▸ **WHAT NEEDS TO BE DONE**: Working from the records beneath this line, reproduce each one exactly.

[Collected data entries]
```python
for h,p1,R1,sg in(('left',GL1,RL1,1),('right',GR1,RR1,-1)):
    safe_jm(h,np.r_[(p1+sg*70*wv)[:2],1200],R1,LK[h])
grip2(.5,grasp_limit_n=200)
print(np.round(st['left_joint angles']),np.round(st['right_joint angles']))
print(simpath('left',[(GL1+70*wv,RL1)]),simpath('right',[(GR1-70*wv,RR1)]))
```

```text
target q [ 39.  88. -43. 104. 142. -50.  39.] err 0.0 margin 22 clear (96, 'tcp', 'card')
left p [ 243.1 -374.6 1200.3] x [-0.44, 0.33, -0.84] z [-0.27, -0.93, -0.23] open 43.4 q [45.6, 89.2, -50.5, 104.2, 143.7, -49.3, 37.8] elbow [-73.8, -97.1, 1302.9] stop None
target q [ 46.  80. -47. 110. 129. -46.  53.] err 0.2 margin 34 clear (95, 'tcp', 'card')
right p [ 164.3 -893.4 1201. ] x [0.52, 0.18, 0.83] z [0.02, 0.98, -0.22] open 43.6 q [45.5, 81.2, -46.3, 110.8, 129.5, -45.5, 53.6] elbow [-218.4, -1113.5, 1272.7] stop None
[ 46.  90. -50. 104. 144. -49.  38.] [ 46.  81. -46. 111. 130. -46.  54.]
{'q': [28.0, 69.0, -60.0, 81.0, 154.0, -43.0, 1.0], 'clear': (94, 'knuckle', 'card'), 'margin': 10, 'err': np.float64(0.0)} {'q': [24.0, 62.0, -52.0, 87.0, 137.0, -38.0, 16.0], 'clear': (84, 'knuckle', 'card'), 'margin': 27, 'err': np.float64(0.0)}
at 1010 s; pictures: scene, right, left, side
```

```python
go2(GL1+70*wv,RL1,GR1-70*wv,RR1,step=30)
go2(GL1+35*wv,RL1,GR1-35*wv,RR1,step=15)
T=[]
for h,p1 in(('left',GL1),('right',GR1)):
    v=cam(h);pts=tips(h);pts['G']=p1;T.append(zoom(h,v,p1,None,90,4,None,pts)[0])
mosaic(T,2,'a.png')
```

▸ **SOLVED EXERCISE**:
```python
for h,p1,R1,sg in(('left',GL1,RL1,1),('right',GR1,RR1,-1)):
    safe_jm(h,np.r_[(p1+sg*70*wv)[:2],1200],R1,LK[h])
grip2(.5,grasp_limit_n=200)
print(np.round(st['left_joint angles']),np.round(st['right_joint angles']))
print(simpath('left',[(GL1+70*wv,RL1)]),simpath('right',[(GR1-70*wv,RR1)]))
```

```text
target q [ 39.  88. -43. 104. 142. -50.  39.] err 0.0 margin 22 clear (96, 'tcp', 'card')
left p [ 243.1 -374.6 1200.3] x [-0.44, 0.33, -0.84] z [-0.27, -0.93, -0.23] open 43.4 q [45.6, 89.2, -50.5, 104.2, 143.7, -49.3, 37.8] elbow [-73.8, -97.1, 1302.9] stop None
target q [ 46.  80. -47. 110. 129. -46.  53.] err 0.2 margin 34 clear (95, 'tcp', 'card')
right p [ 164.3 -893.4 1201. ] x [0.52, 0.18, 0.83] z [0.02, 0.98, -0.22] open 43.6 q [45.5, 81.2, -46.3, 110.8, 129.5, -45.5, 53.6] elbow [-218.4, -1113.5, 1272.7] stop None
[ 46.  90. -50. 104. 144. -49.  38.] [ 46.  81. -46. 111. 130. -46.  54.]
{'q': [28.0, 69.0, -60.0, 81.0, 154.0, -43.0, 1.0], 'clear': (94, 'knuckle', 'card'), 'margin': 10, 'err': np.float64(0.0)} {'q': [24.0, 62.0, -52.0, 87.0, 137.0, -38.0, 16.0], 'clear': (84, 'knuckle', 'card'), 'margin': 27, 'err': np.float64(0.0)}
at 1010 s; pictures: scene, right, left, side
```

```python
go2(GL1+70*wv,RL1,GR1-70*wv,RR1,step=30)
go2(GL1+35*wv,RL1,GR1-35*wv,RR1,step=15)
T=[]
for h,p1 in(('left',GL1),('right',GR1)):
    v=cam(h);pts=tips(h);pts['G']=p1;T.append(zoom(h,v,p1,None,90,4,None,pts)[0])
mosaic(T,2,'a.png')
```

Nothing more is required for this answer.